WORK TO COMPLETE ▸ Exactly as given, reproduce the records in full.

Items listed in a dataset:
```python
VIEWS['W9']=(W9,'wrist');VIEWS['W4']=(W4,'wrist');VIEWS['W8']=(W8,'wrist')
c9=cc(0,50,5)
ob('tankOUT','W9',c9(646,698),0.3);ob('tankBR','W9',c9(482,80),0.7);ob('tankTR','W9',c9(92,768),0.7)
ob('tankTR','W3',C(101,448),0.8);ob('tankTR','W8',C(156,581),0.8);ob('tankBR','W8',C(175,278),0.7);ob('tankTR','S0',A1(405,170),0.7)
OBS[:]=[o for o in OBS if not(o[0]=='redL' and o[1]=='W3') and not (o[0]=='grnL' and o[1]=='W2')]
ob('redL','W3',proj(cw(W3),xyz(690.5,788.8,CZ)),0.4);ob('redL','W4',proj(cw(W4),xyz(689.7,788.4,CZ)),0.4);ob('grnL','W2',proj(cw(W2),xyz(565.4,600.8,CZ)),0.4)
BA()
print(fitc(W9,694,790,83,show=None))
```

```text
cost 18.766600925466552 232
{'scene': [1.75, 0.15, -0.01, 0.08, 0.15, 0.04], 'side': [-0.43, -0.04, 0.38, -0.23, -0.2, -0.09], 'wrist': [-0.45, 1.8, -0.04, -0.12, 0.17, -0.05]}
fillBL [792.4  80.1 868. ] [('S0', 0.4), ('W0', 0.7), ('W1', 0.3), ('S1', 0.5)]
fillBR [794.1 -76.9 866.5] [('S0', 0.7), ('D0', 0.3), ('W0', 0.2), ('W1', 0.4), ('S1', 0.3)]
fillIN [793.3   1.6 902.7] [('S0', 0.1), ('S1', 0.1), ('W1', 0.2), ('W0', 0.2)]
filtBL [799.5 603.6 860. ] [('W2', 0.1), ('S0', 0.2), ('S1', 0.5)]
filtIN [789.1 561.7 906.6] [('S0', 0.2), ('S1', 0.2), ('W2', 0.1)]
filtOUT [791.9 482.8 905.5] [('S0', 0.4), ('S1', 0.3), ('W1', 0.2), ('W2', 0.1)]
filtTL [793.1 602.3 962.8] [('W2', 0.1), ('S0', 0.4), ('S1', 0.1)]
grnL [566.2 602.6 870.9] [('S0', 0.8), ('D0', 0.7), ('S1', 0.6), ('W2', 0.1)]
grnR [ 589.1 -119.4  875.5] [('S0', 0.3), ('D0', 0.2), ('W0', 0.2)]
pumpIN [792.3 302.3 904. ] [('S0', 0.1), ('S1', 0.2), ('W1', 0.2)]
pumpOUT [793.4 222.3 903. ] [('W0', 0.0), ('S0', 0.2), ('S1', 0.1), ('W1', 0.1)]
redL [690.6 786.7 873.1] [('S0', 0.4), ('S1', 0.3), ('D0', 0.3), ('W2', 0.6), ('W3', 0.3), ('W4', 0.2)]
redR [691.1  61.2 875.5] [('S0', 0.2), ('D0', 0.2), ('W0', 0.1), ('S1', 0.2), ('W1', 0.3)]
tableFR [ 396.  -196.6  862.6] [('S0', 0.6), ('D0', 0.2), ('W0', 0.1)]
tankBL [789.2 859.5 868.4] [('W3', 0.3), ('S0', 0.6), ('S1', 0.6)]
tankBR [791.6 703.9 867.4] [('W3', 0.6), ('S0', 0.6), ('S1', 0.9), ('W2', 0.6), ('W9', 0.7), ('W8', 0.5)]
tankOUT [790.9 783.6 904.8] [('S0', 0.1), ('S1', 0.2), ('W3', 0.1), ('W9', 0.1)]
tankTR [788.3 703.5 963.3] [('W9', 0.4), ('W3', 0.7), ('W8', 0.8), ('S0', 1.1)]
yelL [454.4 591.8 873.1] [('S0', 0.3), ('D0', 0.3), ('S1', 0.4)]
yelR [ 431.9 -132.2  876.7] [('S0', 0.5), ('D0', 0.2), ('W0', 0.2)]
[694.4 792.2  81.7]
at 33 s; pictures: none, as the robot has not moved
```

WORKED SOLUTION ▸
```python
VIEWS['W9']=(W9,'wrist');VIEWS['W4']=(W4,'wrist');VIEWS['W8']=(W8,'wrist')
c9=cc(0,50,5)
ob('tankOUT','W9',c9(646,698),0.3);ob('tankBR','W9',c9(482,80),0.7);ob('tankTR','W9',c9(92,768),0.7)
ob('tankTR','W3',C(101,448),0.8);ob('tankTR','W8',C(156,581),0.8);ob('tankBR','W8',C(175,278),0.7);ob('tankTR','S0',A1(405,170),0.7)
OBS[:]=[o for o in OBS if not(o[0]=='redL' and o[1]=='W3') and not (o[0]=='grnL' and o[1]=='W2')]
ob('redL','W3',proj(cw(W3),xyz(690.5,788.8,CZ)),0.4);ob('redL','W4',proj(cw(W4),xyz(689.7,788.4,CZ)),0.4);ob('grnL','W2',proj(cw(W2),xyz(565.4,600.8,CZ)),0.4)
BA()
print(fitc(W9,694,790,83,show=None))
```

```text
cost 18.766600925466552 232
{'scene': [1.75, 0.15, -0.01, 0.08, 0.15, 0.04], 'side': [-0.43, -0.04, 0.38, -0.23, -0.2, -0.09], 'wrist': [-0.45, 1.8, -0.04, -0.12, 0.17, -0.05]}
fillBL [792.4  80.1 868. ] [('S0', 0.4), ('W0', 0.7), ('W1', 0.3), ('S1', 0.5)]
fillBR [794.1 -76.9 866.5] [('S0', 0.7), ('D0', 0.3), ('W0', 0.2), ('W1', 0.4), ('S1', 0.3)]
fillIN [793.3   1.6 902.7] [('S0', 0.1), ('S1', 0.1), ('W1', 0.2), ('W0', 0.2)]
filtBL [799.5 603.6 860. ] [('W2', 0.1), ('S0', 0.2), ('S1', 0.5)]
filtIN [789.1 561.7 906.6] [('S0', 0.2), ('S1', 0.2), ('W2', 0.1)]
filtOUT [791.9 482.8 905.5] [('S0', 0.4), ('S1', 0.3), ('W1', 0.2), ('W2', 0.1)]
filtTL [793.1 602.3 962.8] [('W2', 0.1), ('S0', 0.4), ('S1', 0.1)]
grnL [566.2 602.6 870.9] [('S0', 0.8), ('D0', 0.7), ('S1', 0.6), ('W2', 0.1)]
grnR [ 589.1 -119.4  875.5] [('S0', 0.3), ('D0', 0.2), ('W0', 0.2)]
pumpIN [792.3 302.3 904. ] [('S0', 0.1), ('S1', 0.2), ('W1', 0.2)]
pumpOUT [793.4 222.3 903. ] [('W0', 0.0), ('S0', 0.2), ('S1', 0.1), ('W1', 0.1)]
redL [690.6 786.7 873.1] [('S0', 0.4), ('S1', 0.3), ('D0', 0.3), ('W2', 0.6), ('W3', 0.3), ('W4', 0.2)]
redR [691.1  61.2 875.5] [('S0', 0.2), ('D0', 0.2), ('W0', 0.1), ('S1', 0.2), ('W1', 0.3)]
tableFR [ 396.  -196.6  862.6] [('S0', 0.6), ('D0', 0.2), ('W0', 0.1)]
tankBL [789.2 859.5 868.4] [('W3', 0.3), ('S0', 0.6), ('S1', 0.6)]
tankBR [791.6 703.9 867.4] [('W3', 0.6), ('S0', 0.6), ('S1', 0.9), ('W2', 0.6), ('W9', 0.7), ('W8', 0.5)]
tankOUT [790.9 783.6 904.8] [('S0', 0.1), ('S1', 0.2), ('W3', 0.1), ('W9', 0.1)]
tankTR [788.3 703.5 963.3] [('W9', 0.4), ('W3', 0.7), ('W8', 0.8), ('S0', 1.1)]
yelL [454.4 591.8 873.1] [('S0', 0.3), ('D0', 0.3), ('S1', 0.4)]
yelR [ 431.9 -132.2  876.7] [('S0', 0.5), ('D0', 0.2), ('W0', 0.2)]
[694.4 792.2  81.7]
at 33 s; pictures: none, as the robot has not moved
```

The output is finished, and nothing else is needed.